May 2011: Google Offers poses serious threat. Five months after Groupon turned down Google’s $6 billion buyout offer, Google Offers was announced in limited markets. The Google Offers platform immediately connected its deals to Google Wallet and the Google Shopper mobile app. From the mobile competitive perspective, Google’s move came two weeks after Groupon launched its GPS-enabled Groupon Now app. Indeed, Google came out with its guns blazing, with fancy mobile features similar to the ones that had taken Groupon two-and-a-half years to develop.

A Portland, OR merchant that ran the first Google Offer gave a very promising review. What’s more, Google has shown it isn’t afraid to leverage its highly trafficked homepage as an ad placement to attract Google Offers subscribers. And it might also have a more sophisticated deals personalization system when compared to Groupon. All in all, Google’s message to Groupon appears to be, “It’s on.”

August 2011: Facebook Deals closes up shop. The social media giant abruptly and somewhat surprisingly killed off its deals platform only four months after launching it. With Facebook out of the picture, Groupon had one less major digital brand to compete against.

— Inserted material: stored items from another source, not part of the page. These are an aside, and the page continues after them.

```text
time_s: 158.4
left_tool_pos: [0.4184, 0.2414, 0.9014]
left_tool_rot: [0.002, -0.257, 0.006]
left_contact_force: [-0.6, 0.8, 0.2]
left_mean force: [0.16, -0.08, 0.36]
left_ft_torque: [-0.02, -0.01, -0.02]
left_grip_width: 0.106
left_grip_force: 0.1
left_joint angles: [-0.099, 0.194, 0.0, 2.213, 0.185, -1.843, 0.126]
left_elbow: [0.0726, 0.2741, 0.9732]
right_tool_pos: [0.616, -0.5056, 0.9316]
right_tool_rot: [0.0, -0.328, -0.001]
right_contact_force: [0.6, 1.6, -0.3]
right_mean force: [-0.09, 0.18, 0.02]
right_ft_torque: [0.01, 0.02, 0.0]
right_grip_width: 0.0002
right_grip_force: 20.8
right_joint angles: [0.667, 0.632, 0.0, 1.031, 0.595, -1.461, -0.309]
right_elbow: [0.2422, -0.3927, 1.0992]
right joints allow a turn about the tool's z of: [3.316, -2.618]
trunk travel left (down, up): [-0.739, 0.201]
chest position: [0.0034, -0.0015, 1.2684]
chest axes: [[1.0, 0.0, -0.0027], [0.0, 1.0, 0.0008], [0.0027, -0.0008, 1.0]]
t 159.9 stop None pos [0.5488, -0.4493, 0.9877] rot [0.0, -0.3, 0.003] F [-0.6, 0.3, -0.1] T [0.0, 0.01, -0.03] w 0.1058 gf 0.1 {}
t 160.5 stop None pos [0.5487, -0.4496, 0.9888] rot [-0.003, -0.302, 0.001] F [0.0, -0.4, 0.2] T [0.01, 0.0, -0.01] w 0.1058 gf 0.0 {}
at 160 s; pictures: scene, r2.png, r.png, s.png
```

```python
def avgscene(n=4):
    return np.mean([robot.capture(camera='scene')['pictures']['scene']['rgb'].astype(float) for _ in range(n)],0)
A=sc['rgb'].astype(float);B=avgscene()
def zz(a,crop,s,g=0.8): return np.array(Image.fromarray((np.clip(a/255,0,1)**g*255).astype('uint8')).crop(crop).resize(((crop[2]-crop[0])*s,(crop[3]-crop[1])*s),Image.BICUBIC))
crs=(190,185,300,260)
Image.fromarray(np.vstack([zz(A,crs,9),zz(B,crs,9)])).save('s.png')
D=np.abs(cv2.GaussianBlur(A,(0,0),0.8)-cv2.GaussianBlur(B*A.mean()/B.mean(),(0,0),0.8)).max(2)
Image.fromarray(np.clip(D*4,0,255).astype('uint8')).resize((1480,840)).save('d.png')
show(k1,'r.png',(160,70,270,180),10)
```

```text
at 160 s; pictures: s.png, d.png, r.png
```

Summer/Fall 2011: Groupon expands what its deals can be. Two months after the launch of a vacation packages product, Groupon Getaways, the company followed with another new line of business – direct e-commerce – in September. Focusing on electronics offers from manufacturers and retailers, the initiative, dubbed Groupon Goods, rolled out nationally in the U.S. after a successful run in the U.K. Each of the handful of products is being offered by a different merchant or manufacturer that handles order fulfillment.

October 2011: New merchant survey suggests ugly news. If you were a Groupon exec reading iContact’s recent report, you might have reactively uttered the famous line, “lies, damned lies, and statistics.” Surveying 1,000 small merchants, 70 percent said they hated Groupon. When compared against Facebook, Twitter, and other social media channels, Groupon was the most disliked in every major category, said the research from iContact, an email services provider. The late October survey was one of many jabs that researchers and analysts have taken at Groupon since its controversial Super Bowl commercial.

Advice for Groupon going forward: a human touch matters. For the last development on the timeline, Clay Mallow, co-owner of Dram Shop, a burger joint in Brooklyn, NY, seemed to have advice for Groupon on how it can fix up its merchant relationships. He’s run two Groupons this year, as well a Scoutmob offer. Mallow said if his establishment runs another digital discount, he’s going with Scoutmob and not Groupon because the former sent a sales rep in person while the latter has been phoning him from Chicago. Indeed, even for digital local marketing, a personal touch still counts for something.

“Working with Scoutmob was more pleasant than working with Groupon,” Mallow said. “Working with Groupon was just about the numbers. Scoutmob was a little more personal.”